In this paper a deterministic preprocessing algorithm is presented, whose output can be given as input to most state-of-the-art epipolar geometry estimation algorithms, improving their results considerably. They are now able to succeed on hard cases for which they failed before. The algorithm consists of three steps, whose scope changes from local to global. In the local step it extracts from a pair of images local features (e.g. SIFT). Similar features from each image are clustered and the clusters are matched yielding a large number of putative matches. In the second step pairs of spatially close features (called 2keypoints) are matched and ranked by a classifier. The 2keypoint matches with the highest ranks are selected.
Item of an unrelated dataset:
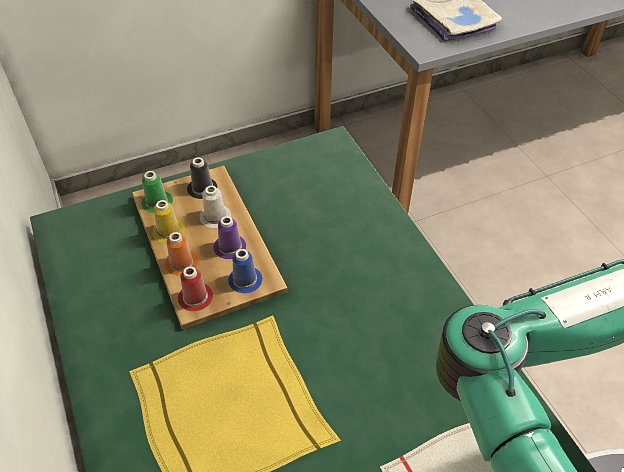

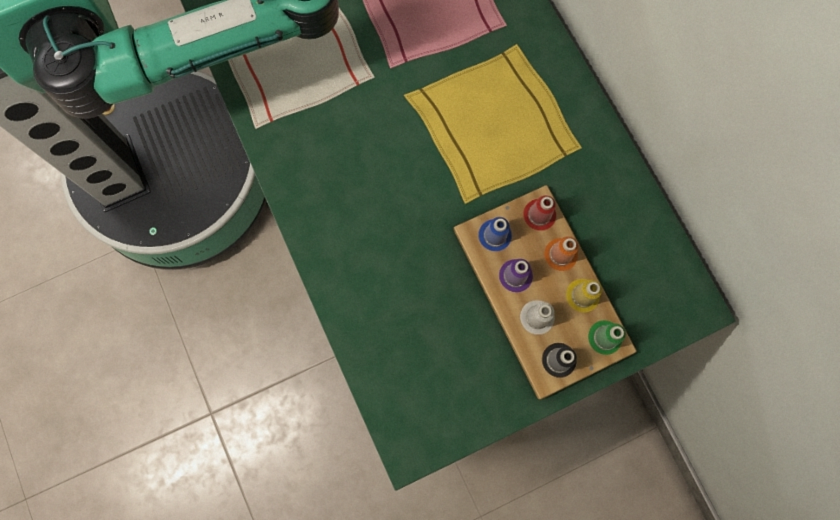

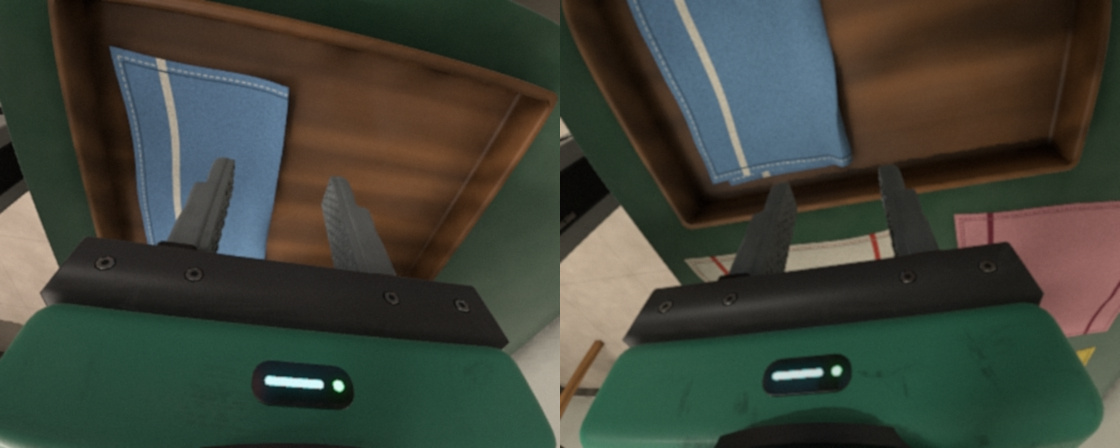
In the global step, from each two 2keypoint matches a fundamental matrix is computed. As quite a few of the matrices are generated from correct matches they are used to rank the putative matches found in the first step. For each match the number of fundamental matrices, for which it approximately satisfies the epipolar constraint, is calculated. This set of matches is combined with the putative matches generated by standard methods and their probabilities to be correct are estimated by a classifier. These are then given as input to state-of-the-art epipolar geometry estimation algorithms such as BEEM, BLOGS and USAC yielding much better results than the original algorithms. This was shown in extensive testing performed on almost 900 image pairs from six publicly available data-sets.